| I think that many of the changes that Mozilla has made to Firefox that people in this thread are complaining about may not have directly driven away a large number of users, but, they indicate a serious problem with decision making within Mozilla. It is clear that the only reason many changes were made, and features removed, was solely because Chrome did it. And Google has very different motivations and goals than Mozilla. Google wants to make money, and use Chrome as a pillar in their platform. So, by emulating Chrome so closely, not just does it indicate that the developers are making bad decisions, it also means that the browser will not be as good. EXAMPLE:
They proposed removing FTP support from Firefox, and the justification was just a link to an announcement that Chrome was doing it. [1]
It makes sense for Chrome to do it from a business perspective, but it does not make sense for Firefox. Or, better yet, I remember that there was talk of having Chrome switch back to using a native pdf renderer back from the javascript one. This sacrifices portability and arguably security for speed. Or sometimes there are design decisions in Chrome that are outright hostile to the user, to help Google's partners, such as removing the "save as" option for html5 video. It is only a matter of time until Firefox makes it harder to download video, solely because Chrome is doing it. When Google does this, I at least understand that their sabotaging this functionality is part of their larger strategy. Mozilla doing it is just baffling. I mean, the original Firebird went in the opposite direction as Internet Explorer 6. If Mozilla had the same culture back then, they would have put all of their resources into making an inferior clone of Internet Explorer. Internet Explorer was a better user experience in a lot of ways, especially for the first few years. But people started moving to Firefox because it was worth it. The security, control, and flexibility was worth it. I specifically remember turning people onto Firefox because they were sick of ads, and there were special add-ons that they wanted. If Mozilla wants Firefox to work, it needs to do what Chrome wont let you do. It needs to integrate aggressive ad-blocking. Let you have control over the content you view. I think that people would happily use Firefox if it empowered them. 1: https://bugzilla.mozilla.org/show_bug.cgi?id=1174462 |
That bug was filed by the person who wrote most of the FTP implementation in Firefox and was one of the few people who maintained it. The reasons to consider removal were that it was a maintenance burden, extra security attack surface, and not really relevant to users nowadays. The posted link only spoke to that last point: that other widely used browsers were removing it and it wasn't being a problem for their users, apparently.

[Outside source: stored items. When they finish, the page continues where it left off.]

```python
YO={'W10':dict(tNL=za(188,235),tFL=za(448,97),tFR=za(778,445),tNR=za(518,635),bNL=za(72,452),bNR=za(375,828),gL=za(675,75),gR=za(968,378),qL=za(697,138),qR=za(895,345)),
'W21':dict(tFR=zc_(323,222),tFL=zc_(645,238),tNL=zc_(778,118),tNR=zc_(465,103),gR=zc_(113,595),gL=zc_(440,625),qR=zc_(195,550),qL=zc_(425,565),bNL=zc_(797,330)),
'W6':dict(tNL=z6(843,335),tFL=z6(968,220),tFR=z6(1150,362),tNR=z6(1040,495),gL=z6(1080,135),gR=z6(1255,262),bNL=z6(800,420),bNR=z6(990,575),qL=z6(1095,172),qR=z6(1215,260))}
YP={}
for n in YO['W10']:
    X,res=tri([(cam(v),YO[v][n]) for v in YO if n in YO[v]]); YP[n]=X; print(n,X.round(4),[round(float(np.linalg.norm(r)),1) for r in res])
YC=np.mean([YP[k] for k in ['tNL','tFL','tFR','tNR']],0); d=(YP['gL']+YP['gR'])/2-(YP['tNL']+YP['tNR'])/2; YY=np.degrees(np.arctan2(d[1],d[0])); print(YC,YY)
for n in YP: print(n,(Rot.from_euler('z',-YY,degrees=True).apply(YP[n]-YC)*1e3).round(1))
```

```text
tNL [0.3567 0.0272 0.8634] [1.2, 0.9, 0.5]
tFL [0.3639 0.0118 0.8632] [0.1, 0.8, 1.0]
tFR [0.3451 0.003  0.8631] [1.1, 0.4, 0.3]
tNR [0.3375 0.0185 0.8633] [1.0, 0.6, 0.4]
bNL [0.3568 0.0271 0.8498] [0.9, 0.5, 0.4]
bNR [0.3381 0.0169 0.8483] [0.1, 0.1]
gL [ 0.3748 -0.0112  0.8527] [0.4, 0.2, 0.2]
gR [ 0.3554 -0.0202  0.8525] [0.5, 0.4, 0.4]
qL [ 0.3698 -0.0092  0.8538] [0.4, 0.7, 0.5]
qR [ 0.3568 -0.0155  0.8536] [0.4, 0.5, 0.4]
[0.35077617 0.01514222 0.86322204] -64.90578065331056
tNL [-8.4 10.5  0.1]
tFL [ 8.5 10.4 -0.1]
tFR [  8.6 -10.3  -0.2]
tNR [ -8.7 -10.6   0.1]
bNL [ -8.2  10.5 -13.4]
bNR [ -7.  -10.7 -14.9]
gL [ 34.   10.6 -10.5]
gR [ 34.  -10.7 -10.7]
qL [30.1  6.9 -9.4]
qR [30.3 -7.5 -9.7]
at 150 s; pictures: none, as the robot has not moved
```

The first two reasons for removal were not clearly explained in the bug report initially, because they were obvious to both the bug filer and his intended audience: the networking module owners and peers.
See https://bugzilla.mozilla.org/show_bug.cgi?id=1174462#c23 for more details.
Would the summary being "consider removing FTP support" more accurately reflect intent? Probably. Did the actual engineers involved know what the bug was about? Yes.
> Or, better yet, I remember that there was talk of having Chrome switch back to using a native pdf renderer back from the javascript one.
I assume you mean Firefox? Speed was part of that discussion, but so were the various features pdf.js lacks but the proposed replacement supports.
> It is only a matter of time until Firefox makes it harder to download video, solely because Chrome is doing it.
If you assume that Mozilla is just aping Google. But if, on the other hand, you just have that as a preconceived notion and try to make all decisions fit that theory no matter what the actual reasons for them are... then you might just guess wrong on this.
I agree with you on the broad point that Firefox needs to do things Chrome can't or won't do. The worry with your "aggressive ad-blocking" suggestion (much as I would like that personally!) is that a likely outcome is a large enough number of sites blocking Firefox altogether that users stop being able to use it at all for normal browsing. If Firefox had a monopoly position in the market it _might_ be able to get away with that sort of move, but it doesn't have that position.